Unfortunately, it did not get into many hands and it came to the point that Palm was bought by Hewlett-Packard in the middle of 2010 with a vision of potential success not only in the field of mobile phones, but also notebooks. CEO Leo Apotheker stated that webOS will be on every HP computer sold starting in 2012.

In February of this year, new models of smartphones with webOS were presented, now under the HP brand, and a very promising TouchPad tablet was also presented, together with them, a new version of the operating system bringing several interesting novelties.

A month ago, the new devices went on sale, but they sold very little. Developers didn't want to write apps for devices that "nobody" had, and people didn't want to buy devices for which "nobody" wrote apps.

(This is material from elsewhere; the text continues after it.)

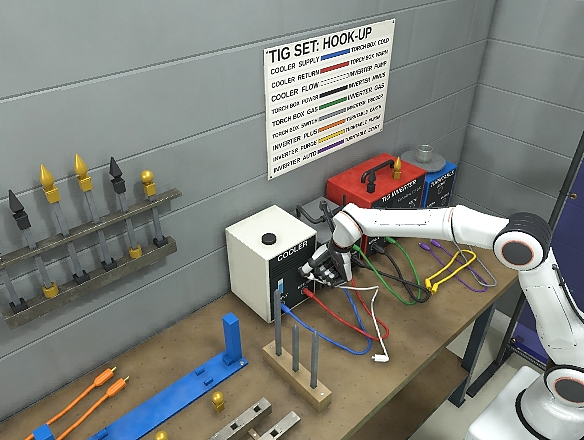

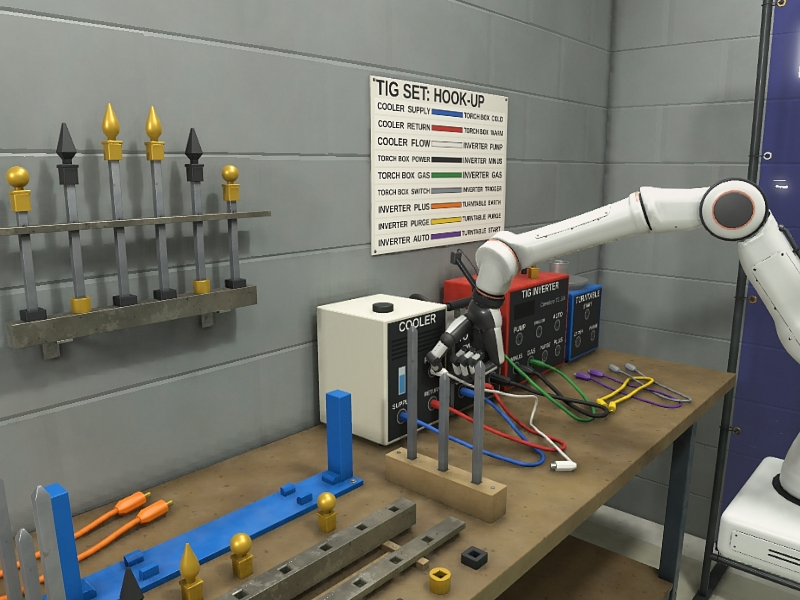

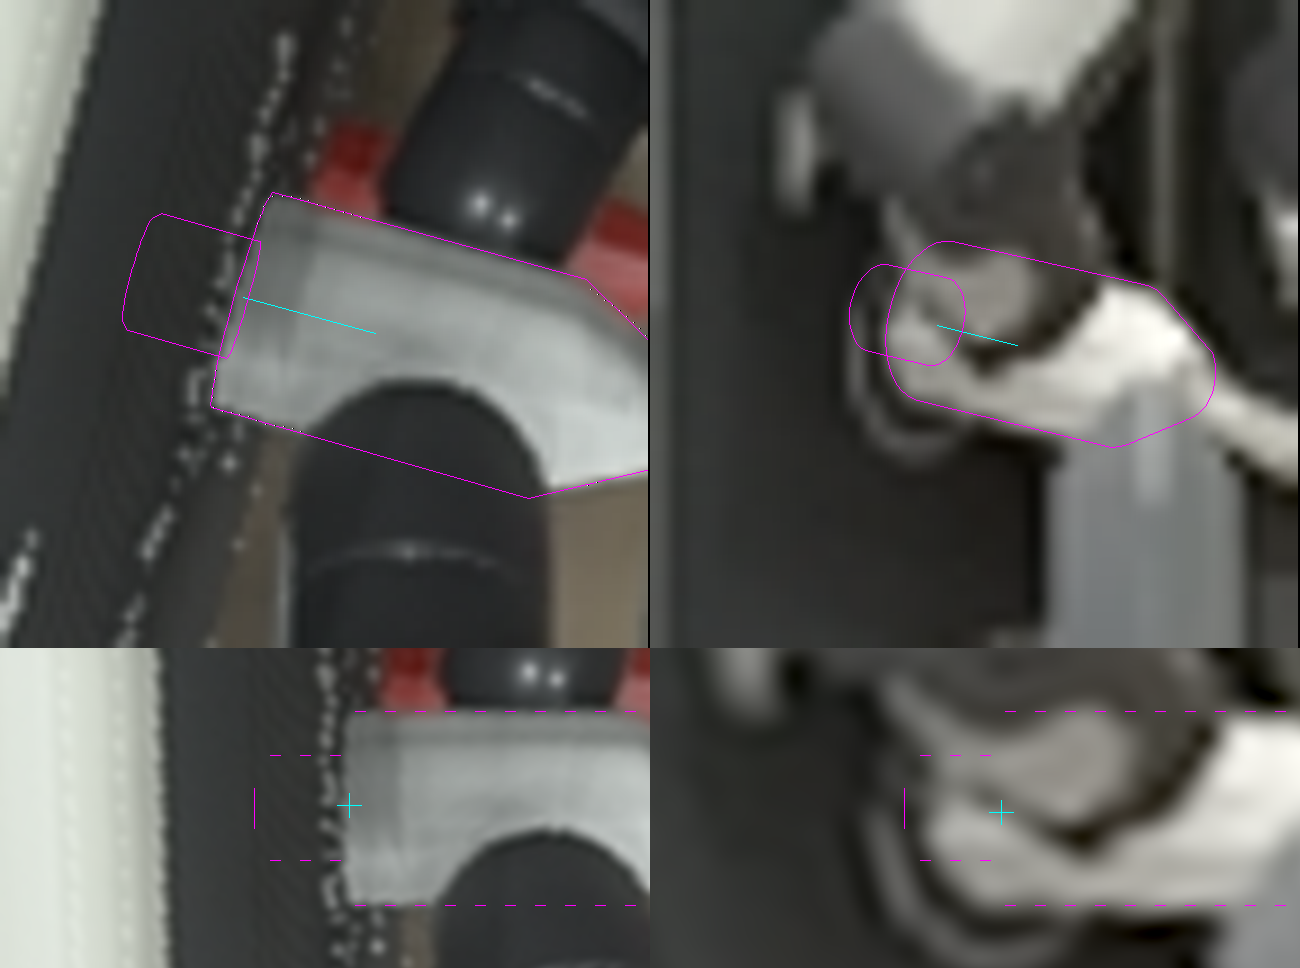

First there were several discounts from the original prices to match the competition, now HP has decided that their ambitions are probably lost for good and the announcement has been made that none of the current webOS devices will have a successor. It is undoubtedly a great pity, because at least the TouchPad was technologically an equal opponent to its competitors, in some aspects even surpassing the others.

In addition to the announcement of the death of webOS, it was also mentioned that in the computing sphere, HP will mainly focus on the enterprise sphere. The division that produces consumer devices is therefore expected to be sold. We can only sadly state that the companies that stood at the birth of IT and computers are disappearing and slowly becoming only encyclopedic terms.